Dolutegravir was hailed as a game changer because resistance was expected to be rare. The new evidence challenges that assumption, at least in some settings.


Kenya could be safer than many countries when it comes to
HIV drug resistance, thanks to its reliance on tenofovir-based regimens.

A new study has found that resistance to dolutegravir (DTG),
the backbone of Kenya’s first-line HIV treatment, appears far less likely when
combined with tenofovir than with older drugs such as zidovudine or abacavir.

DTG has a high barrier to resistance, but if given on its
own, the virus can still adapt.

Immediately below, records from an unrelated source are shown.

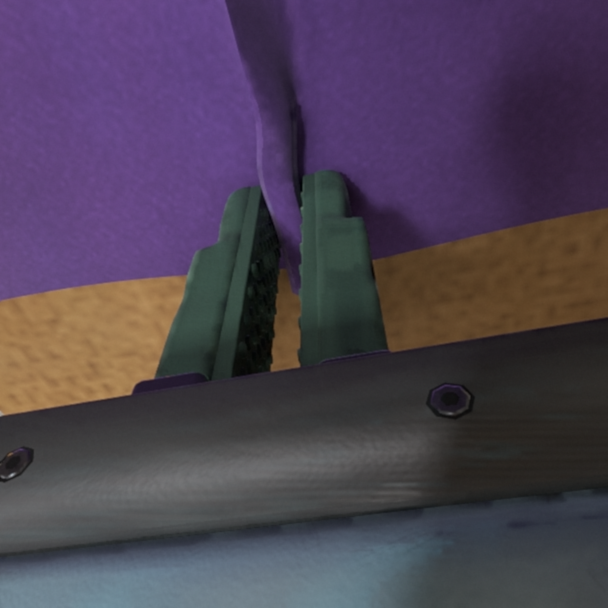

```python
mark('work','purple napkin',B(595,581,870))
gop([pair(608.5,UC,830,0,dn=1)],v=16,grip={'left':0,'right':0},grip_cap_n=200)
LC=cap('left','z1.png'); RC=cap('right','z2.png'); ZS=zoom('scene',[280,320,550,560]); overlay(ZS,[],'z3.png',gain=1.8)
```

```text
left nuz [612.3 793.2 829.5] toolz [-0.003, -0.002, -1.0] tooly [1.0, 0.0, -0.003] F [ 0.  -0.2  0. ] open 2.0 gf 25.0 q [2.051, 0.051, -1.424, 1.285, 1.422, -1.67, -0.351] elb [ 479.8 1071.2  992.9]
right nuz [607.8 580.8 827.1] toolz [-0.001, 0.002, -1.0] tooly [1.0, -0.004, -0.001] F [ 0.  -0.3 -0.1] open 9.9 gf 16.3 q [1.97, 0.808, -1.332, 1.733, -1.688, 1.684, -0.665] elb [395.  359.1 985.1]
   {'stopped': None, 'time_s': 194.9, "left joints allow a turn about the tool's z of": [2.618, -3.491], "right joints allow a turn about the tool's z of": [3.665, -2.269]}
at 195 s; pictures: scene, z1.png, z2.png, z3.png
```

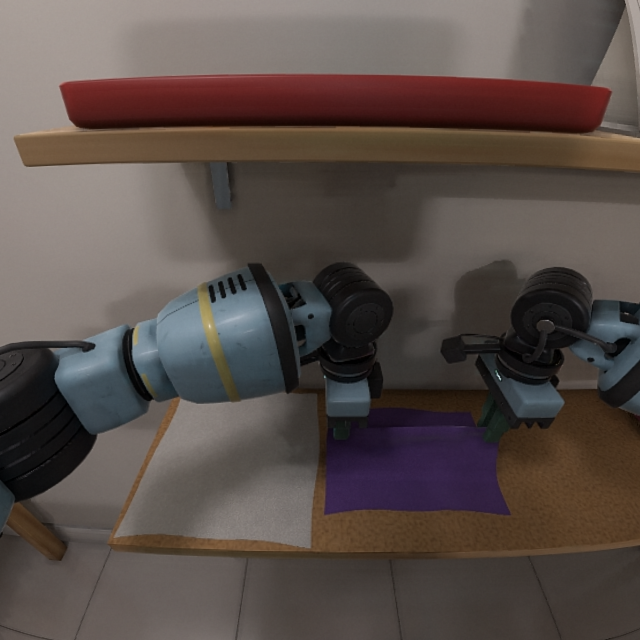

That is why the World Health Organization recommends
that DTG always be combined with two other drugs of a different class.

The study looked at 660 patients in Kenya, South Africa, and
other regions. Among 183 patients with ongoing detectable virus, 11.5 per cent
showed dolutegravir resistance.

Patients taking zidovudine were almost 20 times more likely
to develop resistance compared to those on tenofovir. Those on abacavir were
more than five times more likely.

The study was published last week in the Clinical Infectious Diseases
journal, under the title “HIV resistance to dolutegravir varies with co-administered agents.”

The authors report: “Our multi-cohort analysis suggests that
HIV genotypic dolutegravir-resistance is more common when
dolutegravir+lamivudine is co-administered with either zidovudine or abacavir
compared to tenofovir.”

The science comes down to a drug’s “half-life”, or how long an
active drug stays in the body. Dolutegravir binds tightly to HIV for over
70 hours. Tenofovir’s active form also stays in cells for several days. But
abacavir and zidovudine fade much faster.

When patients miss doses, dolutegravir can end up working
alone, a situation that gives HIV a chance to adapt and develop resistance.
That is why the study found far more resistance in regimens built on abacavir
or zidovudine.

The authors explained: “We hypothesize that an NRTI (drugs
such as zidovudine and abacavir) increases the risk of dolutegravir-resistance
when its active metabolite’s intracellular half-life is relatively short.”

Kenya shifted to dolutegravir in 2019, introducing the TLD
combination (tenofovir + lamivudine+dolutegravir) as the national standard for
adults and adolescents. According to the Ministry of Health’s 2022 HIV
guidelines, TLD is the preferred first-line treatment for most patients.

But children are a different case. For those weighing under
30 kilogrammes, the guidelines recommend abacavir + lamivudine + dolutegravir
(ABC/3TC/DTG) as the preferred option. Tenofovir is not recommended in children
because it can damage bones and kidneys in young children. If a child reacts
badly to abacavir, zidovudine (another weak link) may be used as a substitute. This
leaves them more vulnerable to resistance.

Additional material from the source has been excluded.